Ни имени этого ребенка, ни имени его матери, ни имени того казака, который привел свою семью на мост, откуда все они стали бросаться в воду, — не известно. Впрочем, если бы конкретные имена дошли до нас, может, эта картина и не превратилась бы в неопровержимую легенду.

Осталось только название: Лиенц, и дата: 1 июня 1945 года. Австрийский городок, куда атаман Тимофей Доманов рванул со своим «Казачьим Станом», уходя от итальянских партизан, и откуда весь этот стан, вместе с самим атаманом, предательски выдали английские оккупационные войска советским особистам — на гибель и поругание.

Поняв, что их ждет, казаки с моста через «пограничную» реку, стали бросаться в воду.

«Мать, привязав к себе ребенка.»

Сколько их погибло — из тех сорока тысяч, которых англичане передали советским карателям? На берегах реки Драу сохранилось около тридцати могил.

Да сколько бы ни было! Гибель одного человека — такая же непоправимость, как гибель миллионов, разница только в том, что, подсчитывая миллионы, мы не успеваем почувствовать гибель каждого.
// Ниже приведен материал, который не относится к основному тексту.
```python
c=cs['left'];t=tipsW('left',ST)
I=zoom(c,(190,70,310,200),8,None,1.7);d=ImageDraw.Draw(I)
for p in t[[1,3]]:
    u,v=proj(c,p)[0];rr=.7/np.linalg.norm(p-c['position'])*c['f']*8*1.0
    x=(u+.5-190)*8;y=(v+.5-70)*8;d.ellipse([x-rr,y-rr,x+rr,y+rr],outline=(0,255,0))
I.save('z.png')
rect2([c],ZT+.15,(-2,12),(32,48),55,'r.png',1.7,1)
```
Может, потому и воззвал Достоевский к нашей совести, пустив в нее, как каплю целительного яда, слезинку ребенка. И прожигает она нам душу, когда выделена из моря слез, взята на «предметное стекло» и вопиет безотносительно к ситуации, в которой пролита.

А если все-таки прояснить ситуацию вокруг той детской слезинки, которая смешалась с водами Драу в первый летний день 1945 года — через три недели после конца войны?

Первый вопрос: почему в австрийской западне оказалась такая (после 1812 и 1914) невидаль, как «Казачий Стан»? Ну, понятно, сами казаки, решившие уйти с немцами в 1942 году (или, пусть так: дождавшиеся их в 1941), спасались от Красной Армии. Но зачем было брать с собой жен и детей? Значит, были уверены, что большевики вырежут беззащитных до последнего младенца? Откуда такая уверенность? Не оттого ли, что сами эти казаки, участвуя в карательных акциях и «очищая» партизанские местности, делали именно это? Герр Гиммлер «разрешил»? Или сами полагали, что детей лучше не оставлять?

Вторая проблемная точка: англичане. Предали или не предали они казаков? По-человечески — да, предали. Если не выходить за пределы ситуации. А если всю ситуацию взять в расчет? Англичанам это казачье войско было с конца войны — как головная боль. С литовскими партизанами дралось, от немцев вроде бы отвернулось (то есть немцев предало), куда повернет, не угадаешь. Никаких гарантий англичане казакам не давали, а вот Сталину Черчилль обещал: всех интернированных гитлеровских вояк вернуть в страны принадлежности. А их хватало, кроме казаков Лиенца: и татары там, и калмыки, и чеченцы, и украинцы. «Интернационал» — не только с нашей стороны, но и у Гитлера (как и у Наполеона), только если Наполеон, одолей он Россию, пожалуй, вернул бы полякам Польшу, — Гитлер же никакого «Казачьего стана» у себя не потерпел бы. Так что окаянный «сталинизм» был все-таки меньшим злом. если бы казаки могли взвешивать.